Freire já atuou como chefe de vários departamentos da Polícia Federal em Pernambuco e no Amapá. Em 2013, ele chegou a ser cedido ao Ministério da Justiça para exercer o cargo de coordenador de Execução Operacional da Secretaria Extraordinária de Segurança para Grandes Eventos.

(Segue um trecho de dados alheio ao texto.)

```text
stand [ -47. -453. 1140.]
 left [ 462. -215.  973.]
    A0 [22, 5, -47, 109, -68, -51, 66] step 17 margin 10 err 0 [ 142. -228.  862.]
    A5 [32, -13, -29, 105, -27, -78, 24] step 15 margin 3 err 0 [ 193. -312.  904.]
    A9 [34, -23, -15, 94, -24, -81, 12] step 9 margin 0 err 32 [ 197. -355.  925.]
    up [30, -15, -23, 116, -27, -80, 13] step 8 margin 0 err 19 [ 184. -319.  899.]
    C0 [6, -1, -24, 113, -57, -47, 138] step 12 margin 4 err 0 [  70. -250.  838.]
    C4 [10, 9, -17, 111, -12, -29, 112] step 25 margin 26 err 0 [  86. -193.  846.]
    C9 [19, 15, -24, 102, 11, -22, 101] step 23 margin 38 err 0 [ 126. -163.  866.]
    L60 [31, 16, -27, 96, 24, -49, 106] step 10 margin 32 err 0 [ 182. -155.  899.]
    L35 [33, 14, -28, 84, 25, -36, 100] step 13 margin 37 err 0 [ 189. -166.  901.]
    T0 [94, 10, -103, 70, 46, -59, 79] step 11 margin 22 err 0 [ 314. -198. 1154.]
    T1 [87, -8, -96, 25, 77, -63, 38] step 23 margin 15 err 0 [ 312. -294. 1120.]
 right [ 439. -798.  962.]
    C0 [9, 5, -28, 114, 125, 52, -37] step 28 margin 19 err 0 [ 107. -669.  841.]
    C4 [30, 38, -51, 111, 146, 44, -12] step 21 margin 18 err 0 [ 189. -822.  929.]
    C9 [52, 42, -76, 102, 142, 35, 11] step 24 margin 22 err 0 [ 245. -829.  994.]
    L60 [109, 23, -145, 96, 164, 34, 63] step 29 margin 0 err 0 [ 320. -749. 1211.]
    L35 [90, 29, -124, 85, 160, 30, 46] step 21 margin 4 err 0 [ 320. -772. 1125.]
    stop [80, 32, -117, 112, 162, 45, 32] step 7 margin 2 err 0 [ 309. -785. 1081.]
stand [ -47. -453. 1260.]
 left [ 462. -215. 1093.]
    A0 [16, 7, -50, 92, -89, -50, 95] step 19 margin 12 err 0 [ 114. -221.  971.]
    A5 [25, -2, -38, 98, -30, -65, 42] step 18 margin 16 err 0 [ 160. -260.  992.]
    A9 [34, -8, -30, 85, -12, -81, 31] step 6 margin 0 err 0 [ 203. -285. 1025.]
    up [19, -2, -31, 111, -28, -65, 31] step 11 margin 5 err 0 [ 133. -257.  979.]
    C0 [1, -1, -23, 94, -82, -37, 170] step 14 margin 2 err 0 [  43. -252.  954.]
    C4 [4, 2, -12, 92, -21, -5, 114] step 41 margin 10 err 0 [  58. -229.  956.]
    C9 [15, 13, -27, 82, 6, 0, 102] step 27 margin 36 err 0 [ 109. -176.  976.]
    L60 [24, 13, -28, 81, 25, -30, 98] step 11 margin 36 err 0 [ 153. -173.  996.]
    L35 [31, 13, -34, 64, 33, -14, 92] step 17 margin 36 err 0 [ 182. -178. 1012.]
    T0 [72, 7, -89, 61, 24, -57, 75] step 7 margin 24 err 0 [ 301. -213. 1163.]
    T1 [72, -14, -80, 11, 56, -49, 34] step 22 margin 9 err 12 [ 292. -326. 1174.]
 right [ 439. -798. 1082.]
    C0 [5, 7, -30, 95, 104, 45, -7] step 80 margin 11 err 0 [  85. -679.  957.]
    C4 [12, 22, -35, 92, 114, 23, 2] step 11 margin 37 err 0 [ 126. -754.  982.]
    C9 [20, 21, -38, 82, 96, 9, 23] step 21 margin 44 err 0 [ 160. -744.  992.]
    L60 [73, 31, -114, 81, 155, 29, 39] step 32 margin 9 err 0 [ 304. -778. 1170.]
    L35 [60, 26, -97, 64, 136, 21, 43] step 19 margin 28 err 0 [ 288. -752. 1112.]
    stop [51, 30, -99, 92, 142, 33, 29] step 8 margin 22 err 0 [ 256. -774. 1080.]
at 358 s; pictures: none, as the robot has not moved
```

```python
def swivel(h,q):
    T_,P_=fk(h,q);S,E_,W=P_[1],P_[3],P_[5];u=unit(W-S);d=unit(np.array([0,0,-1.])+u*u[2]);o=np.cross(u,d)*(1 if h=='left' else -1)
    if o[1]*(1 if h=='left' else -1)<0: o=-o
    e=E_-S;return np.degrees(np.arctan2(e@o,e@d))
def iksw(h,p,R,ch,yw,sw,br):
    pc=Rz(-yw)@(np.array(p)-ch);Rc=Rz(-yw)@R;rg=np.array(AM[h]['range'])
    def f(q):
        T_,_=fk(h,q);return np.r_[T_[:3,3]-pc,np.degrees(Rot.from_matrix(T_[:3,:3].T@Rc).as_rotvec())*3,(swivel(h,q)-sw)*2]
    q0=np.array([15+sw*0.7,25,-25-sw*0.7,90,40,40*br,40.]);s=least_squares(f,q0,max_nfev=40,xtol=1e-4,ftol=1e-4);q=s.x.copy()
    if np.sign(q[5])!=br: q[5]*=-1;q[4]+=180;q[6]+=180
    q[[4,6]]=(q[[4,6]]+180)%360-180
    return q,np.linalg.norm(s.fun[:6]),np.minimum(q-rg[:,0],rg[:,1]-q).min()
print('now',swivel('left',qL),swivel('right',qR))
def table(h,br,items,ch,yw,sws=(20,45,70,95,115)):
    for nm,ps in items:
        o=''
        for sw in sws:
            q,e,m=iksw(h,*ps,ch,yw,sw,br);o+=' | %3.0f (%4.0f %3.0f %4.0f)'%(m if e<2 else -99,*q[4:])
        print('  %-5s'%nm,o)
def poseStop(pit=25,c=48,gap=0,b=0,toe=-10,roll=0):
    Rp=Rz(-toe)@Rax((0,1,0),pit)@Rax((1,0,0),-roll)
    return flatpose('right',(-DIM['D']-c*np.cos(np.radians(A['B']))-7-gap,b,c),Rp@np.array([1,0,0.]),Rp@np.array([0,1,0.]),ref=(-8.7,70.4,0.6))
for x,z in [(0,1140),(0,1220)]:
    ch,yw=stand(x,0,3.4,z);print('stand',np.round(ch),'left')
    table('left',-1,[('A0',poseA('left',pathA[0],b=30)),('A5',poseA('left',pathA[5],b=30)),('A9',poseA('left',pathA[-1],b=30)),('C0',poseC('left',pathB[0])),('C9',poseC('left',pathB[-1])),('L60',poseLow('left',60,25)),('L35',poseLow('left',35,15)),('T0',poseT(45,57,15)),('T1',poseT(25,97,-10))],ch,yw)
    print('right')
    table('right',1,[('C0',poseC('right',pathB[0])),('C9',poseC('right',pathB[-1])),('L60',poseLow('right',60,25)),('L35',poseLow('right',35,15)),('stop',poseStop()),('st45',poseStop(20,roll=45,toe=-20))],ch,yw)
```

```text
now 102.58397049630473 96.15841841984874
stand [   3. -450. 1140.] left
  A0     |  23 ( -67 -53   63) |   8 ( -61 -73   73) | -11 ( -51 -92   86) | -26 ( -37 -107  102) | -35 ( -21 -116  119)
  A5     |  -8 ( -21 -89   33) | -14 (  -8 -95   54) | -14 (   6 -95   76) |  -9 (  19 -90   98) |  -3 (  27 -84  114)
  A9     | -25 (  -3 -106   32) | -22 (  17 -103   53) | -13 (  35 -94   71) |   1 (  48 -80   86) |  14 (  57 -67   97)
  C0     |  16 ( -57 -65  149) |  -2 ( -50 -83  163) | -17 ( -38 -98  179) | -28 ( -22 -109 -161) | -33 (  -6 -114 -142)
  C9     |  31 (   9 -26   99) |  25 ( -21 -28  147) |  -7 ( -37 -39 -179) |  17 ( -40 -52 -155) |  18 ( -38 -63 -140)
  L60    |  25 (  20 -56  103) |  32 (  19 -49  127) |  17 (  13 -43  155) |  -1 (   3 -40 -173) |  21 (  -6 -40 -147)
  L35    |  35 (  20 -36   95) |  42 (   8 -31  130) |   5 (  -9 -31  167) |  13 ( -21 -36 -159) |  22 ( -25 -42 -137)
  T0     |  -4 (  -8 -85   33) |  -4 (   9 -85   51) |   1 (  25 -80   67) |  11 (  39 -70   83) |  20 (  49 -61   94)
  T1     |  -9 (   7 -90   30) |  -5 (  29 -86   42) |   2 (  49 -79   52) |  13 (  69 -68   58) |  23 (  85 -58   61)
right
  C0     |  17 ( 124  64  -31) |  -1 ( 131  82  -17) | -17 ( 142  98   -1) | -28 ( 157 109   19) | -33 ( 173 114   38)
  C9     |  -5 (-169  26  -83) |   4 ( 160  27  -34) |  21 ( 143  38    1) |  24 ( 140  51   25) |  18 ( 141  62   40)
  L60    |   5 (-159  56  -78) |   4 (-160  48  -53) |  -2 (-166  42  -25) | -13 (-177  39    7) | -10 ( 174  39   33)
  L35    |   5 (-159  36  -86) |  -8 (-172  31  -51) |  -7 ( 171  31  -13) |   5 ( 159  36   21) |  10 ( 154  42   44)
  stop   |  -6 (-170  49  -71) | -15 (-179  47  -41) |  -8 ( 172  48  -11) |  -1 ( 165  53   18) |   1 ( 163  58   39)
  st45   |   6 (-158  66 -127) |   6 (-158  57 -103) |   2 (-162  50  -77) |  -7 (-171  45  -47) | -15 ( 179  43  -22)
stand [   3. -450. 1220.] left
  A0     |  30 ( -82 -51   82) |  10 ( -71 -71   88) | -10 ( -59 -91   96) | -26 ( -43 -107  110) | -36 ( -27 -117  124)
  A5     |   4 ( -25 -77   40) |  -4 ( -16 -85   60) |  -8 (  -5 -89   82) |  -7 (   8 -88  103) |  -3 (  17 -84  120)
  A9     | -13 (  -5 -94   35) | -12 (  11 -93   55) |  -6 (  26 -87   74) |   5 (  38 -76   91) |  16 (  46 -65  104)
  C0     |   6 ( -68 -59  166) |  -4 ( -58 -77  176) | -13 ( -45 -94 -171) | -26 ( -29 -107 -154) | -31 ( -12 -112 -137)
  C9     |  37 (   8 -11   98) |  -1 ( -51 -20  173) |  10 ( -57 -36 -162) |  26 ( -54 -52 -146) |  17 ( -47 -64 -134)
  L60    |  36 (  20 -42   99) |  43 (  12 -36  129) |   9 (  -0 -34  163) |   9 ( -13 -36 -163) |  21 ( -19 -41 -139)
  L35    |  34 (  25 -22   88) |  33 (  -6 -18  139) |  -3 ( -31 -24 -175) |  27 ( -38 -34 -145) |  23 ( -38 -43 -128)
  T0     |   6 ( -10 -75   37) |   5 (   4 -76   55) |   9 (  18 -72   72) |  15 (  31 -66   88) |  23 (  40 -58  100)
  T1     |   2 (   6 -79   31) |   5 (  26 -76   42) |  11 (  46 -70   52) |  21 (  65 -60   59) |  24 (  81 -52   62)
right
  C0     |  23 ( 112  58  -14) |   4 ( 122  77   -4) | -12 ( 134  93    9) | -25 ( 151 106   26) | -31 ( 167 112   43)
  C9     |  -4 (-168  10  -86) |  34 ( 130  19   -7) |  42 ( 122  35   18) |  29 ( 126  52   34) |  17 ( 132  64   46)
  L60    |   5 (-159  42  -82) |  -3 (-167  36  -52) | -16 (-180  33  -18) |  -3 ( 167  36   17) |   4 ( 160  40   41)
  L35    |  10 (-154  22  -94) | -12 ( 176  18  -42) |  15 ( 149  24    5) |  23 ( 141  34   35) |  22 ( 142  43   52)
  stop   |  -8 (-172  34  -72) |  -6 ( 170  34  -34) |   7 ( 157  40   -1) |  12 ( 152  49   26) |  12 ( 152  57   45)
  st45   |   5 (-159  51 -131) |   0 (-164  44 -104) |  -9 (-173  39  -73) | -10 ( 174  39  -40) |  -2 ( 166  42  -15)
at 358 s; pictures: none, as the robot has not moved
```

Como delegado de Polícia Federal, exerceu as funções de chefe da Delegacia de Controle de Segurança Privada na Superintendência da Polícia Federal no Amapá e chefe substituto na Delegacia de Polícia Federal em Imperatriz (MA). Em 2004, veio para a Superintendência da Polícia Federal em Pernambuco, onde chefiou a Delegacia de Repressão a Entorpecentes, a Delegacia de Repressão aos Crimes Contra o Patrimônio, a Delegacia de Repressão a Crimes Fazendários, a Coordenação Regional de Segurança de Grandes Eventos e a Representação Regional da Interpol.
POLÍCIA MILITAR
José Roberto de Santana tomou posse nessa sexta-feira. Até então, exercia o cargo de diretor de Planejamento Operacional da corporação. O coronel tem 31 anos de serviço à polícia.
"Ao povo pernambucano eu asseguro que a Polícia Militar continuará sendo a instituição confiável que sempre foi. A Polícia Militar continuará sendo dura contra o crime e amiga do povo pernambucano, esse é o nosso compromisso", declarou no discurso de posse. Não foi permitida a presença da imprensa, sob o argumento da pandemia do novo coronavírus.
O subcomandante da PM, André Cavalcante, também foi substituído. No lugar dele, assumiu o coronel Aníbal Rodrigues Lima. Até então, ele era corregedor adjunto da Corregedoria da SDS. Ele tem 30 anos de efetivo serviço.